The CRT is tricky because each question has an obvious ‘intuitive’ answer that pops into your head right away; however, that first guess is wrong.
The correct answer requires slowing down and reasoning out the solution, relying on the test taker’s ability to be reflective and thoughtful.
For the question about the bat and the ball costing $1.10 together, and the bat costing $1.00 more, those taking the test commonly answer that the ball costs $0.10, but they’re wrong.
The correct answer to question one is: the ball costs $0.05. That makes the bat cost $1.05, exactly one dollar more than the ball, and makes their combined price add up to $1.10.
Those who get this first question wrong often jump at the basic math of $1.00 plus 10cents equals $1.10, but Frederick noted that this ignores the part of the question which states that the bat is exactly $1.00 more than the ball.
Frederick’s original study at the Massachusetts Institute of Technology gave the IQ test to 3,428 people who were mostly students at MIT, Princeton, and Harvard at the time.
That experiment, published in the Journal of Economic Perspectives, revealed only 17 percent could get all three questions right, meaning these individuals excelled at cognitive reflection and reasoning, key measures of intelligence that tests like the SATs also gauge.
One TikTok video discussing these questions, originally created in 2005, recently received more than 14million views
Question 2: If it takes five machines five minutes to make five widgets, how long would it take 100 machines to make 100 widgets?
For the question asking how long it would take 100 machines to build 100 widgets, the vast majority incorrectly think the answer is 100 minutes.
The correct answer is just five minutes. That’s because each machine makes one widget in five minutes, so 100 machines working together would make 100 widgets in the same amount of time.
Since the first part of the question explains that five machines build five widgets in five minutes, the test taker can disregard any information about the number of machines since the time remains constant.
Question 3: In a lake, there is a patch of lily pads. Every day, the patch doubles in size. If it takes 48 days for the patch to cover the entire lake, how long would it take for the patch to cover half of the lake?
When test takers reach the final question, asking how long it would take the lily pads to cover half the lake, the common answer given is 24 days, but that would be way off.
The correct answer is 47 days. Since the lily pads double in size every day, and the lake is completely covered after 48 days, that means the lake would double from 50 percent coverage to 100 percent coverage just one day later.
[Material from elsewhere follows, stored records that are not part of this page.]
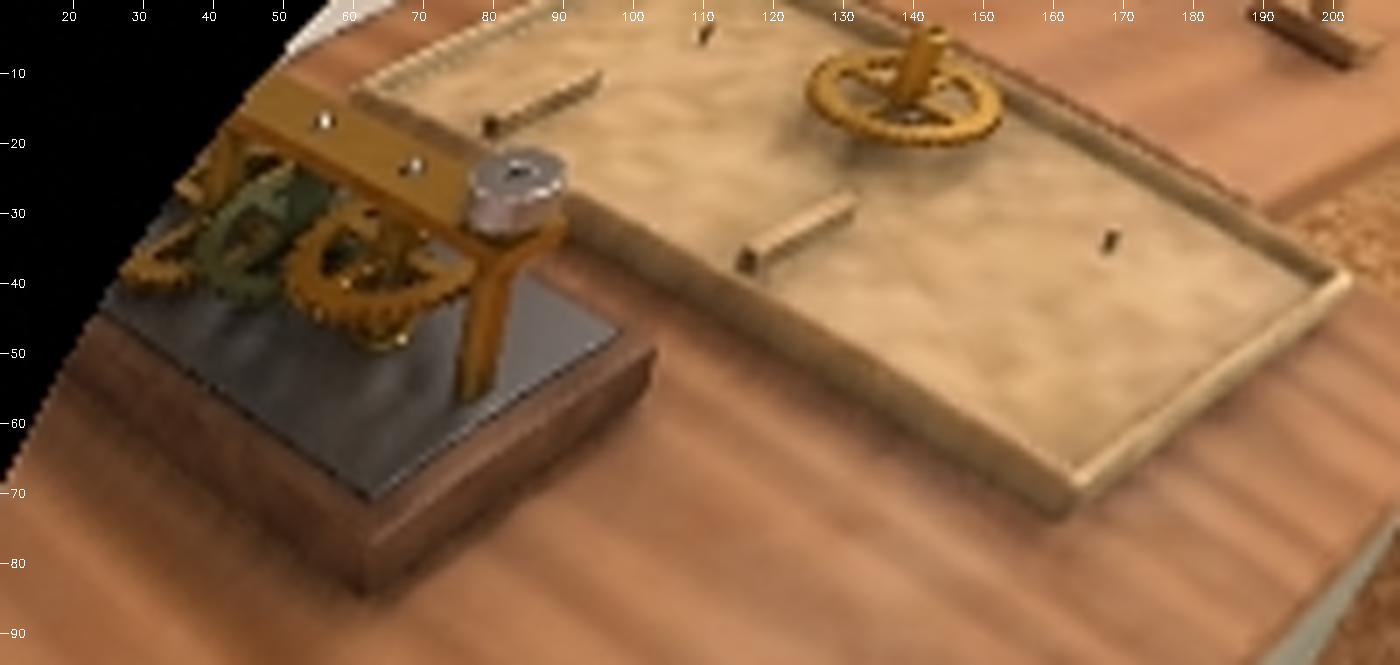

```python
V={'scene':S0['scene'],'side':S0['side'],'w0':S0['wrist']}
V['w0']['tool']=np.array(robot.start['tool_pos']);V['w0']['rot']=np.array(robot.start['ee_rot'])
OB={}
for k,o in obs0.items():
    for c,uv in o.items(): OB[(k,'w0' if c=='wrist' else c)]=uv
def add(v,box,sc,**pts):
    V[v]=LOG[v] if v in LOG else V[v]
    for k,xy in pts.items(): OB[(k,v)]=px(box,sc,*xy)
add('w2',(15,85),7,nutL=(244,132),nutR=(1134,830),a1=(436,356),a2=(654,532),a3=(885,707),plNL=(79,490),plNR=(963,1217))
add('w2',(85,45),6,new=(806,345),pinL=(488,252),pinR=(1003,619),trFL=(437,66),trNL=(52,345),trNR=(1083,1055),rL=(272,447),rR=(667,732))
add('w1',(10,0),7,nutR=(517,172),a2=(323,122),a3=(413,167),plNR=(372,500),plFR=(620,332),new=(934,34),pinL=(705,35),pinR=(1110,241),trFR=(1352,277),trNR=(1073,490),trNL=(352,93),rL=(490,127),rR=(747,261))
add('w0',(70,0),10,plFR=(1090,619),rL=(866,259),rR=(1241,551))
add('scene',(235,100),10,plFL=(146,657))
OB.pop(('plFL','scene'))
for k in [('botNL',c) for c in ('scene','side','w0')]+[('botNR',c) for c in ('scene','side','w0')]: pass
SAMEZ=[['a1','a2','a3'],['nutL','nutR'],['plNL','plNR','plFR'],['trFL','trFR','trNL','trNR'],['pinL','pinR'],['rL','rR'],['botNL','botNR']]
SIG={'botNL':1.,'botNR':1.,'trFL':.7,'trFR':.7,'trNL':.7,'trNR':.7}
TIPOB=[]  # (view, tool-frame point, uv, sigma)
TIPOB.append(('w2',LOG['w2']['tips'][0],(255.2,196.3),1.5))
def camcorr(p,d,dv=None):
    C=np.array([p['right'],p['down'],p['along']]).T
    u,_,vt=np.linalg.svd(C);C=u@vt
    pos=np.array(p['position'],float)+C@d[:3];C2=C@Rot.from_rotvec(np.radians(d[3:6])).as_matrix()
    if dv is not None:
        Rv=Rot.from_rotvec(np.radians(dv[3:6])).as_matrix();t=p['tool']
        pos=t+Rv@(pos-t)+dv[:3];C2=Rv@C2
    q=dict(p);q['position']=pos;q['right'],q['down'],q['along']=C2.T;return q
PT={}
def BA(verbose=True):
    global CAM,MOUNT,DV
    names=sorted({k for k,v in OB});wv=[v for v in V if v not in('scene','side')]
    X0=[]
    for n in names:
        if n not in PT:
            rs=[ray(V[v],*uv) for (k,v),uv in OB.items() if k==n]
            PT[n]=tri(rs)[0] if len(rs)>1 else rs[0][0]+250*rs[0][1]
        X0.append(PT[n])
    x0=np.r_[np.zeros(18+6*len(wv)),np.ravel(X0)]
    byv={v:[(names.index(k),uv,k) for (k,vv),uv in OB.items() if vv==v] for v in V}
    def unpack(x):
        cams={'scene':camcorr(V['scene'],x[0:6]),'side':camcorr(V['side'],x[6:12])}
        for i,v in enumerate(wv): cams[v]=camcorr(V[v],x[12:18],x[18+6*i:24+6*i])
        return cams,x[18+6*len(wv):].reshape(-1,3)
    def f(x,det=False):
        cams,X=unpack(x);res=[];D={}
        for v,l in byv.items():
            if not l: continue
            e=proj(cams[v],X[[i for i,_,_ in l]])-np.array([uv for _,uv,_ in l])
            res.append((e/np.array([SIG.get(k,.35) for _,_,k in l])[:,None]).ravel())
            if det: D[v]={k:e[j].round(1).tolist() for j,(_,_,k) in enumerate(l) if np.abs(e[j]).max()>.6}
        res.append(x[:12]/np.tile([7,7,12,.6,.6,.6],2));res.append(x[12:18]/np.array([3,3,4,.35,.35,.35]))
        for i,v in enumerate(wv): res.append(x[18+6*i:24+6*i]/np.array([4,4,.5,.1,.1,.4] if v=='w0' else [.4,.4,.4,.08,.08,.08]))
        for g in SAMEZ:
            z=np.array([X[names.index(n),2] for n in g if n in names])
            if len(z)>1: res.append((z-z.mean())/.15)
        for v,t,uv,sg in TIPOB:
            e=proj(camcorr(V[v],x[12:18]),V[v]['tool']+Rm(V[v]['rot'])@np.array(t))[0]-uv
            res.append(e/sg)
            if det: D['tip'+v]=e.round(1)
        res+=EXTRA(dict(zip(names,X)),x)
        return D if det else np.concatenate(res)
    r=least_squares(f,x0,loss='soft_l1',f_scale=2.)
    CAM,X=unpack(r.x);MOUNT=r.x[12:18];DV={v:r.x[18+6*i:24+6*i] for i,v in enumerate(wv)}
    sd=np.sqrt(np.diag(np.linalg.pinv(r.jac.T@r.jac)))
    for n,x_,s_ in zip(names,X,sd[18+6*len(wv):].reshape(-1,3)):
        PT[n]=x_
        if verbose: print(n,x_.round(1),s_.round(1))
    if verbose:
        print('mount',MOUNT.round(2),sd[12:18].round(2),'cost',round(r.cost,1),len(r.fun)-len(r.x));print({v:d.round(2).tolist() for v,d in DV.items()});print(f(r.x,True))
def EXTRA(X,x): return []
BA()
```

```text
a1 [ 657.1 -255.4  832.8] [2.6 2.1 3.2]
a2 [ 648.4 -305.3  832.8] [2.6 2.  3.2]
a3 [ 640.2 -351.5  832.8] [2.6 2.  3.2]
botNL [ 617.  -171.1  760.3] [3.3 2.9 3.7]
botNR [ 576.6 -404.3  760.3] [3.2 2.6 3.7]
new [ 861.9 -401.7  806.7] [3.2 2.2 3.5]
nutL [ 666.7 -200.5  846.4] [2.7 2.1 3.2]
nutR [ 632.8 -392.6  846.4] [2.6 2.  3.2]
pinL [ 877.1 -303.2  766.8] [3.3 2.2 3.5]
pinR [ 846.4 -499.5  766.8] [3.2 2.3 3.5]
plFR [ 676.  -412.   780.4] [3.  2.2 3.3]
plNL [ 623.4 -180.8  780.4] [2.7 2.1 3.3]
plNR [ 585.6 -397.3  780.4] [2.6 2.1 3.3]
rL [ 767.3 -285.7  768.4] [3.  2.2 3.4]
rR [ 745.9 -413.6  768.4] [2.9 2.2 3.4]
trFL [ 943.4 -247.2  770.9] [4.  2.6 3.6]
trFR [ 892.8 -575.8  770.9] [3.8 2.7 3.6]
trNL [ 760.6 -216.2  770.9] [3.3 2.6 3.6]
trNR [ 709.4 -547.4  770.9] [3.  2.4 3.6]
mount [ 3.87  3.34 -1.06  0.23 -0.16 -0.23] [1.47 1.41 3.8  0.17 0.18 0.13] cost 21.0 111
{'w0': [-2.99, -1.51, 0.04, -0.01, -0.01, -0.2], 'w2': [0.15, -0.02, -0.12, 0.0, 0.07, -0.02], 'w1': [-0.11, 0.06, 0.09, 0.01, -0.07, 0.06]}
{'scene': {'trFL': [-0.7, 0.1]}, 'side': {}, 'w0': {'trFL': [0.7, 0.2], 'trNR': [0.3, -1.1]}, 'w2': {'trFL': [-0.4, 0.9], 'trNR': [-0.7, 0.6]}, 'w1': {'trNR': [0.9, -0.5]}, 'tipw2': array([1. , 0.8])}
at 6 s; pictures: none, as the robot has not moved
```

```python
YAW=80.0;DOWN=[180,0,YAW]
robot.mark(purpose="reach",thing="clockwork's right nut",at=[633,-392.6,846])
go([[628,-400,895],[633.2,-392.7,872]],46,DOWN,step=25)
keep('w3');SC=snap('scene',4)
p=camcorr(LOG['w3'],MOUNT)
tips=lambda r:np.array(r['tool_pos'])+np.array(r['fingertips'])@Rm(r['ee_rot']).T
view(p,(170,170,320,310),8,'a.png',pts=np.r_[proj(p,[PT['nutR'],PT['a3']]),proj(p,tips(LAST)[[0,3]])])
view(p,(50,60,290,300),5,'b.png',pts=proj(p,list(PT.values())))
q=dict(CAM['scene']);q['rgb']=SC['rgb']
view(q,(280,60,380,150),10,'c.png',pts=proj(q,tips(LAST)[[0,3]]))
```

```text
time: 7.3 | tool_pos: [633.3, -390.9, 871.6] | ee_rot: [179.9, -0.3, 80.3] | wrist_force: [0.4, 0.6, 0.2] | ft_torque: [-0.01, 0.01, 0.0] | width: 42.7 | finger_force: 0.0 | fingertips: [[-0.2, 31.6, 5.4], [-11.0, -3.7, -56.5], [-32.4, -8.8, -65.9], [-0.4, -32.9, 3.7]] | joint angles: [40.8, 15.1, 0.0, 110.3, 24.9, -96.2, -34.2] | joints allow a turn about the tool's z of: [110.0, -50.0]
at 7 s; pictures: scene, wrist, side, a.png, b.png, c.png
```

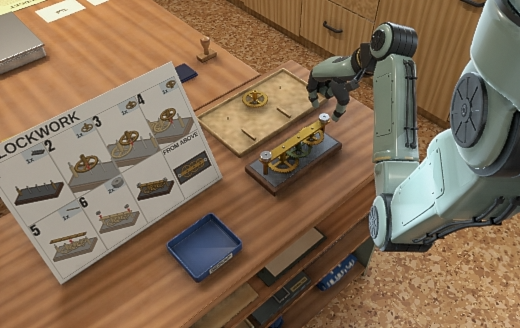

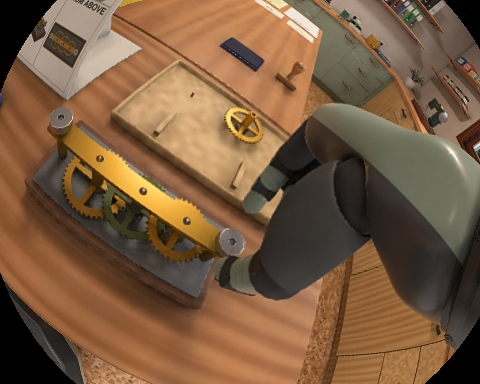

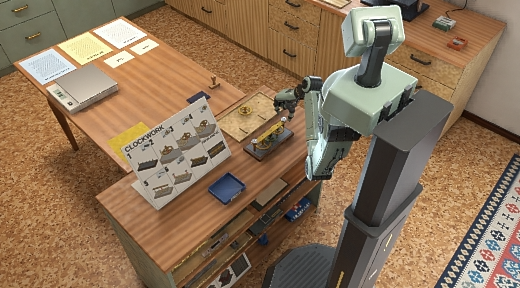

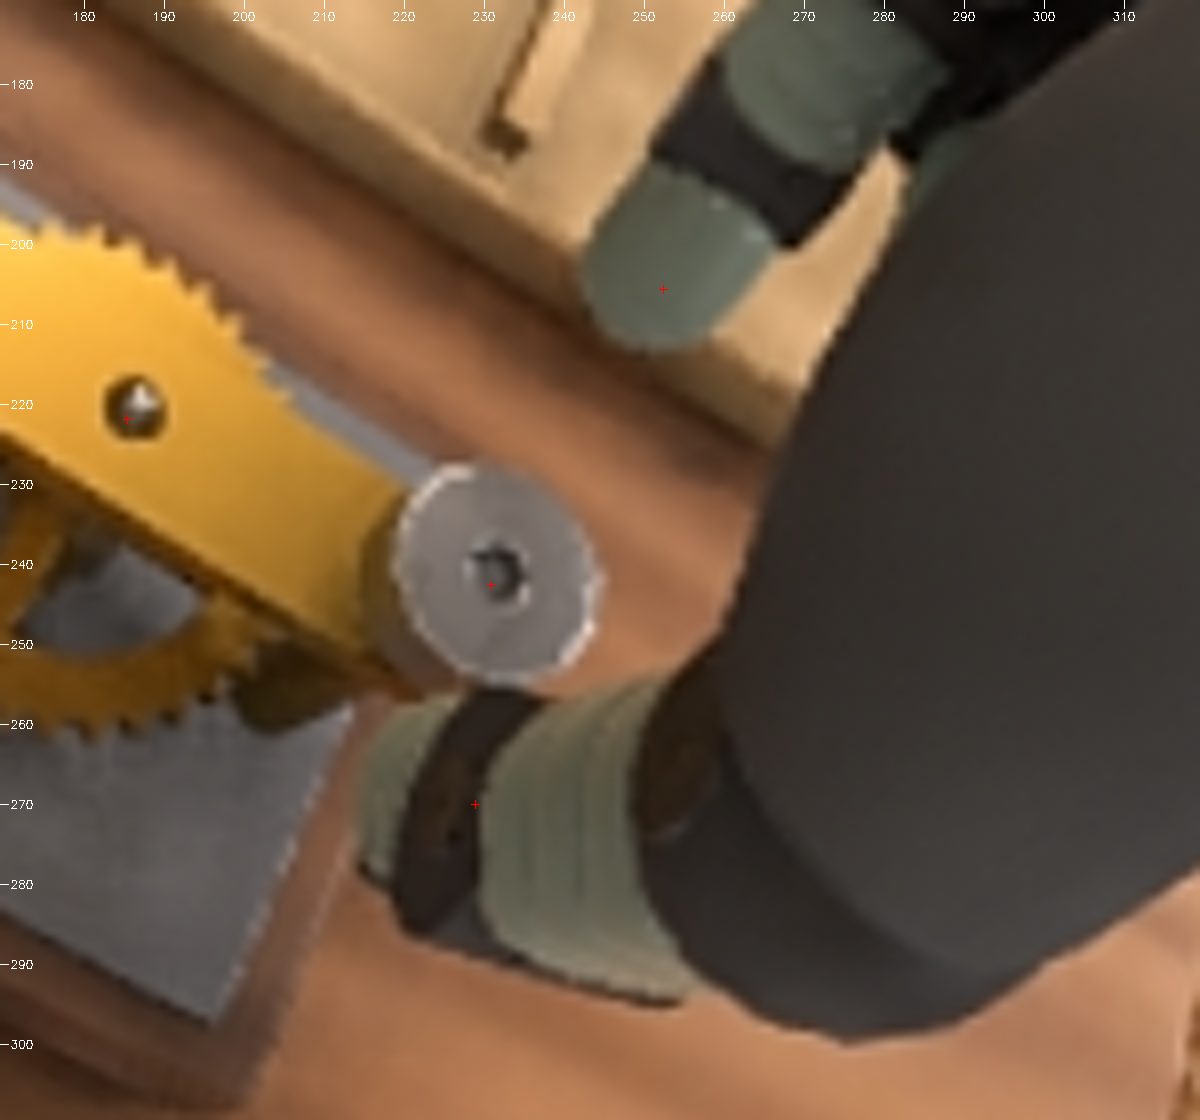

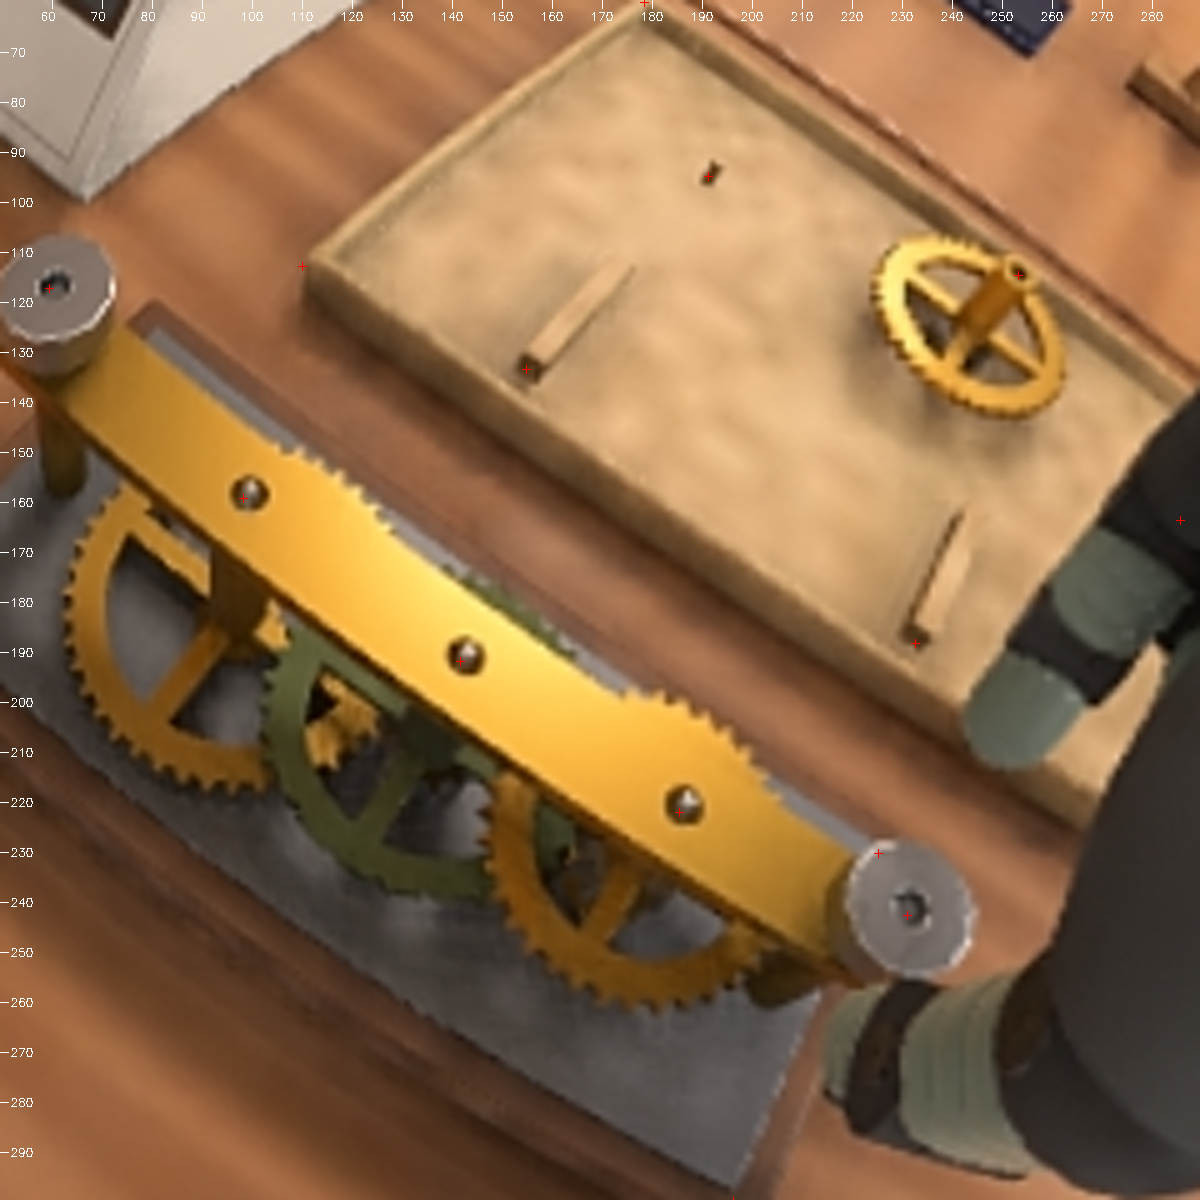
For those who got the answer wrong, researchers have explained that halving the time might seem logical, but it doesn’t account for exponential growth.
The CRT acts in a similar way to the SATs, testing the participant’s ability to avoid common mistakes in thinking and decision-making (Stock Image)
A 2011 study by researchers in the US and Canada found the CRT stumped even more people than in Frederick’s original experiment.
The study in Memory & Cognition, which tested 346 college freshmen, found that only 6.6 percent were able to get all three questions right.
However, Professor Mohammad Noori claimed in the journal Judgment and Decision Making in 2016 that 41.3 percent of 395 Iranian university students correctly answered all three questions.
While the results may vary depending on who’s being tested, the debate on social media continues to rage on, with many still convinced they have the right answers.
‘Lmao everyone thinks it’s 5 minutes,’ one person posted about the second question on a viral TikTok.
‘It is tho,’ someone quickly replied.
‘The bat costs 1.50, the ball costs .50. You get them both for 1.10,’ another social media user posted on a thread viewed over 5.5million times.
‘The math ain’t mathing,’ another user said mockingly.